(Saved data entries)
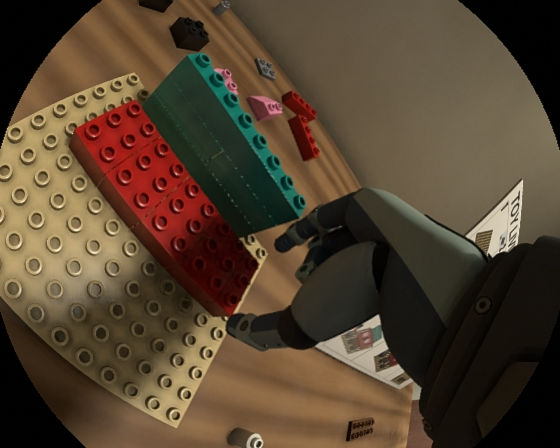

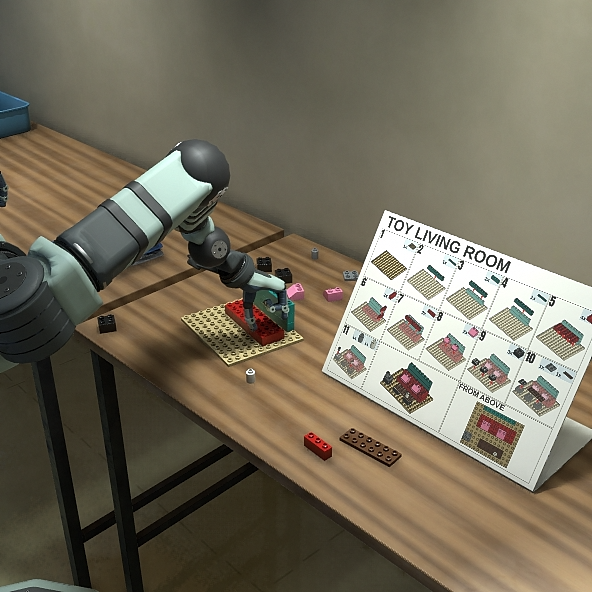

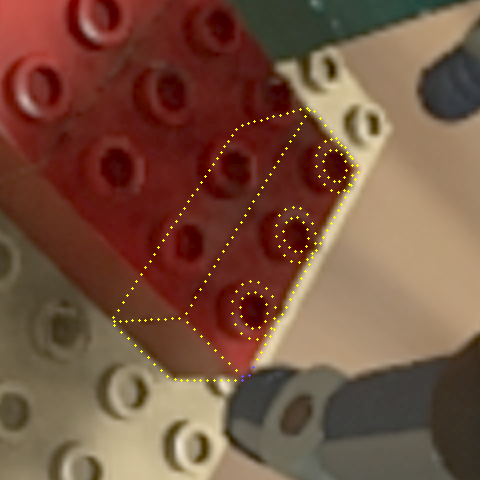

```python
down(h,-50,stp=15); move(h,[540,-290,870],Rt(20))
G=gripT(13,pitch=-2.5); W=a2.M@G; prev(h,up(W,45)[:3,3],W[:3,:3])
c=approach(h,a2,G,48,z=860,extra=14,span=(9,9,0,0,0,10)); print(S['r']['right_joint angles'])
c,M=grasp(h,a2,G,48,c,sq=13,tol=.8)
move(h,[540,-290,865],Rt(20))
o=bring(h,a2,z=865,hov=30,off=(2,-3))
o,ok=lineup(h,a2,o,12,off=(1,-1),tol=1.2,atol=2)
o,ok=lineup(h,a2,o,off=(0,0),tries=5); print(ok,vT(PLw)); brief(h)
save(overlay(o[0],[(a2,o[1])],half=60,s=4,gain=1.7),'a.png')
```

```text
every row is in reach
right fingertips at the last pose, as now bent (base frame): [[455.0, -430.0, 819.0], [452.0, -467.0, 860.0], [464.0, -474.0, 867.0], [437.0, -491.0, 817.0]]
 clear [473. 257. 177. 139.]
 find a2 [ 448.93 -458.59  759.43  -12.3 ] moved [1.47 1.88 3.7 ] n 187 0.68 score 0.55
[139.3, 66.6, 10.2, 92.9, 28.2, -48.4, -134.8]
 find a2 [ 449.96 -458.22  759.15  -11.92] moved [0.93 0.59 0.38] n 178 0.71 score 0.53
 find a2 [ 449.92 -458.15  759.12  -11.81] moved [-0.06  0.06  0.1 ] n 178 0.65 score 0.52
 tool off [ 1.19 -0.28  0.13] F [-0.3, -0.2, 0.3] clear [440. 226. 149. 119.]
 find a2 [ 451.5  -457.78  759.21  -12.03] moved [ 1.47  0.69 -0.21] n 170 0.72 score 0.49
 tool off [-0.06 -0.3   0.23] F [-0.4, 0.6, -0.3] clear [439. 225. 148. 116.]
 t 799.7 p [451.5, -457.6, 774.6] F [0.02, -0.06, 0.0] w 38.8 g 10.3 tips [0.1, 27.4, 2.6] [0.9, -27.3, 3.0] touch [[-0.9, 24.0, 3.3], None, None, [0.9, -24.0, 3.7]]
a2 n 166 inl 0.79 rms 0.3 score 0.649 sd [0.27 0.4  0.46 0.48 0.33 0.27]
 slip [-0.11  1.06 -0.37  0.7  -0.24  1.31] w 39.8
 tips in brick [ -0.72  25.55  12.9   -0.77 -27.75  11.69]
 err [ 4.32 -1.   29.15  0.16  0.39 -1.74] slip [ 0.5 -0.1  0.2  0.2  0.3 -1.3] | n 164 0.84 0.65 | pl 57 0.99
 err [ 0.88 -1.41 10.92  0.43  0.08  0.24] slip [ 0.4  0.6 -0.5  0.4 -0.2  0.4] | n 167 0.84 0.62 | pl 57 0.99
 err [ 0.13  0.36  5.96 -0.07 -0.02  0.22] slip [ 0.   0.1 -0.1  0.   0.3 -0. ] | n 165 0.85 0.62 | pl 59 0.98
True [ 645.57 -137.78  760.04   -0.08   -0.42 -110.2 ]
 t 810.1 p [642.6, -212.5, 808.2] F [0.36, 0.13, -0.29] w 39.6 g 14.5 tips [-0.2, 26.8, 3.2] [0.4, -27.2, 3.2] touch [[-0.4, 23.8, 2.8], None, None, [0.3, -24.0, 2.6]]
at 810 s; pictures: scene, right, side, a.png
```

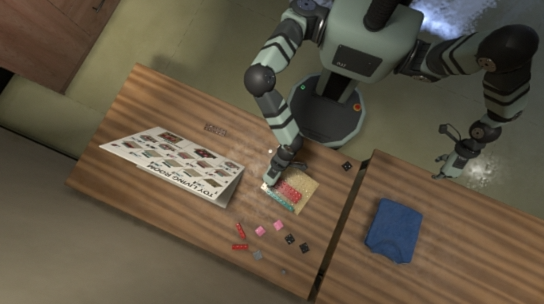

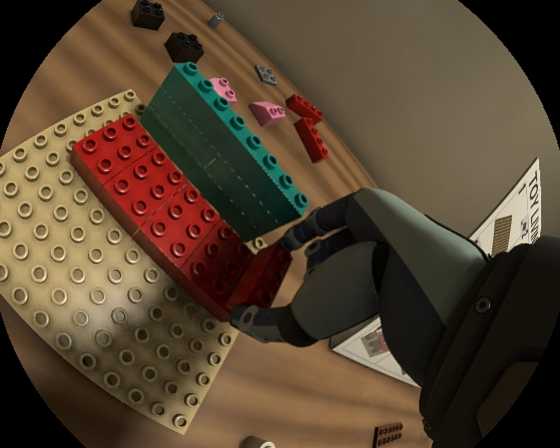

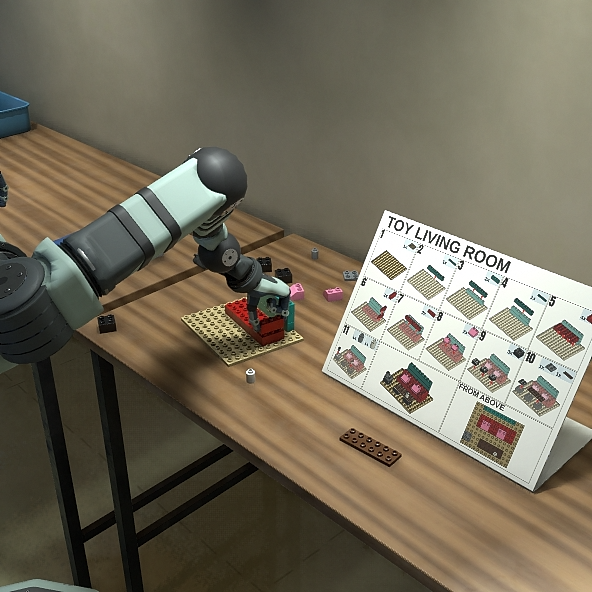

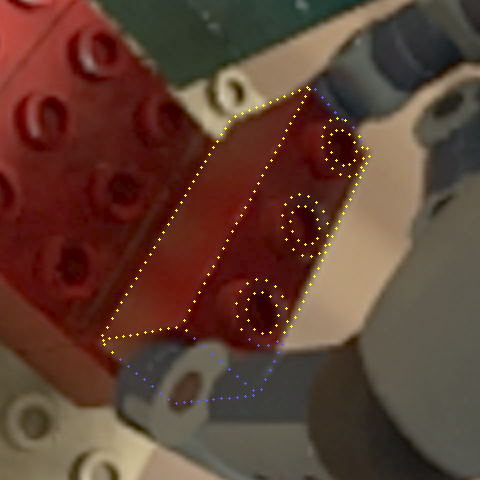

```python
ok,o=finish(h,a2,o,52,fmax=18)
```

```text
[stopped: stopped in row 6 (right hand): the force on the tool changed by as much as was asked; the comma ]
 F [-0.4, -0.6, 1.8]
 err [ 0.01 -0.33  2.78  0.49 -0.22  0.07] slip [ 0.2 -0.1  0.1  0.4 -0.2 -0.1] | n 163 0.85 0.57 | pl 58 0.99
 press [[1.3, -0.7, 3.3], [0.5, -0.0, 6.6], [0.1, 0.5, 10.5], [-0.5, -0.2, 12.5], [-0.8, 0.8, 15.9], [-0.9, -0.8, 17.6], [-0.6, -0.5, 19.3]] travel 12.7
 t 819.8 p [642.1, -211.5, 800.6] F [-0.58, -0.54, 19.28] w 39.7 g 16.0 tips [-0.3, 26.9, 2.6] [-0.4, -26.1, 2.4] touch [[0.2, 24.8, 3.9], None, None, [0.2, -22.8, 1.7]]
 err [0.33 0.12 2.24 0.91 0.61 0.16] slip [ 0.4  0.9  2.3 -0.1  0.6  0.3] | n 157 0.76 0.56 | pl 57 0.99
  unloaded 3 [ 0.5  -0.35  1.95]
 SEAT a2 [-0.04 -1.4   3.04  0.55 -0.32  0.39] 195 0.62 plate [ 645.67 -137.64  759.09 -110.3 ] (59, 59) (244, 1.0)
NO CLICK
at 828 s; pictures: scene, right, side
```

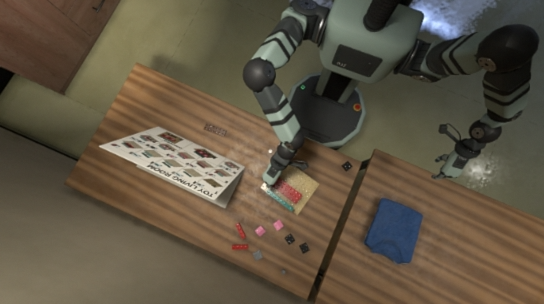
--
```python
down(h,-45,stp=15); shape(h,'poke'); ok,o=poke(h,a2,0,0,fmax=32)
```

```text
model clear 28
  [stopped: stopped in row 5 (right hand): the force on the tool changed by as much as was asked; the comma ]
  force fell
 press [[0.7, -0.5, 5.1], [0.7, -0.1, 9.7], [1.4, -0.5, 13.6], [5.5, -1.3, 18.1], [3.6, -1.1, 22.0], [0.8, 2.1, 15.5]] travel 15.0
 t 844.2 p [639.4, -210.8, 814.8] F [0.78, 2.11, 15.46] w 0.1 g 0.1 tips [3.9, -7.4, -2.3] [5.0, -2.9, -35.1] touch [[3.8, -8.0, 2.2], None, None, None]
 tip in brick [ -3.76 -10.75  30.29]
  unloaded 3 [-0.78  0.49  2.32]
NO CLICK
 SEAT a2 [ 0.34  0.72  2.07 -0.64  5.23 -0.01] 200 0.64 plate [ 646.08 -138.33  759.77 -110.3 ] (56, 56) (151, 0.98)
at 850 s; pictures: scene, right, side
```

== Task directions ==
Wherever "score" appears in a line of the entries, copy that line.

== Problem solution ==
 find a2 [ 448.93 -458.59  759.43  -12.3 ] moved [1.47 1.88 3.7 ] n 187 0.68 score 0.55
 find a2 [ 449.96 -458.22  759.15  -11.92] moved [0.93 0.59 0.38] n 178 0.71 score 0.53
 find a2 [ 449.92 -458.15  759.12  -11.81] moved [-0.06  0.06  0.1 ] n 178 0.65 score 0.52
 find a2 [ 451.5  -457.78  759.21  -12.03] moved [ 1.47  0.69 -0.21] n 170 0.72 score 0.49
a2 n 166 inl 0.79 rms 0.3 score 0.649 sd [0.27 0.4  0.46 0.48 0.33 0.27]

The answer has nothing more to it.